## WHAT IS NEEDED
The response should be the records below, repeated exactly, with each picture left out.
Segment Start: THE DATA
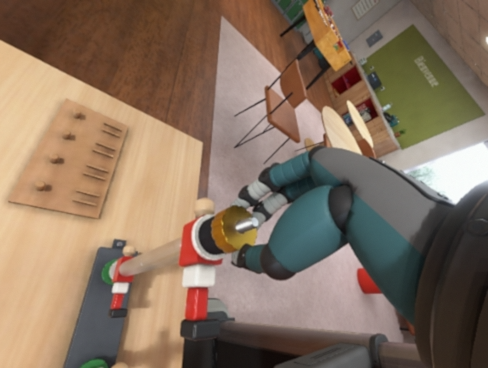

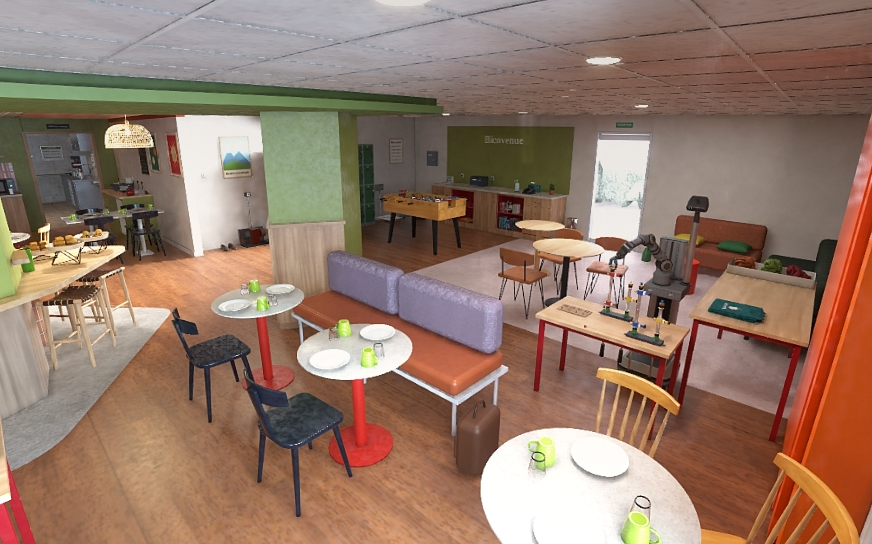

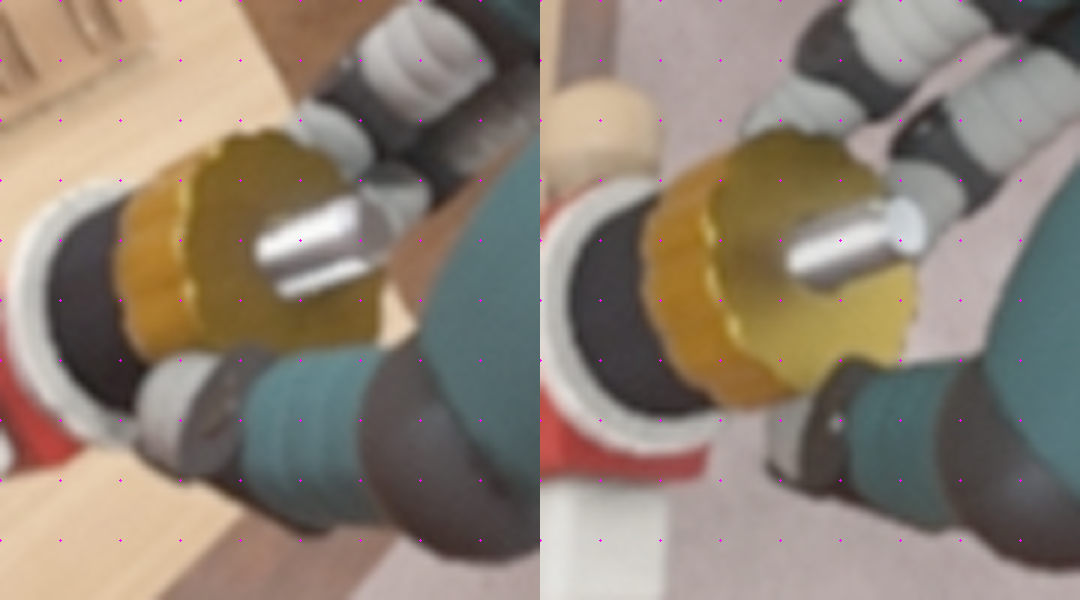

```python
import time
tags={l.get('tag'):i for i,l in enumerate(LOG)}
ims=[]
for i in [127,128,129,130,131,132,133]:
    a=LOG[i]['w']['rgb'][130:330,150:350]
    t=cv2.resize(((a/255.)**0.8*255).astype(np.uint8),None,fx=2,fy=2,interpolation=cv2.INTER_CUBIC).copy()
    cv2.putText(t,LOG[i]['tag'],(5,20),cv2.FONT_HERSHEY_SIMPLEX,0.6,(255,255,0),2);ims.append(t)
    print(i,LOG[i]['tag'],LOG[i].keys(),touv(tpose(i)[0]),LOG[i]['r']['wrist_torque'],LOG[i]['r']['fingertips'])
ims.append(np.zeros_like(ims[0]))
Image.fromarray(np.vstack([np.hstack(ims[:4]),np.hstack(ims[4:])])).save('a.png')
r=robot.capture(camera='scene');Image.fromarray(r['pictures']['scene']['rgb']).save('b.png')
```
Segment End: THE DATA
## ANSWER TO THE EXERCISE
```python
import time
tags={l.get('tag'):i for i,l in enumerate(LOG)}
ims=[]
for i in [127,128,129,130,131,132,133]:
    a=LOG[i]['w']['rgb'][130:330,150:350]
    t=cv2.resize(((a/255.)**0.8*255).astype(np.uint8),None,fx=2,fy=2,interpolation=cv2.INTER_CUBIC).copy()
    cv2.putText(t,LOG[i]['tag'],(5,20),cv2.FONT_HERSHEY_SIMPLEX,0.6,(255,255,0),2);ims.append(t)
    print(i,LOG[i]['tag'],LOG[i].keys(),touv(tpose(i)[0]),LOG[i]['r']['wrist_torque'],LOG[i]['r']['fingertips'])
ims.append(np.zeros_like(ims[0]))
Image.fromarray(np.vstack([np.hstack(ims[:4]),np.hstack(ims[4:])])).save('a.png')
r=robot.capture(camera='scene');Image.fromarray(r['pictures']['scene']['rgb']).save('b.png')
```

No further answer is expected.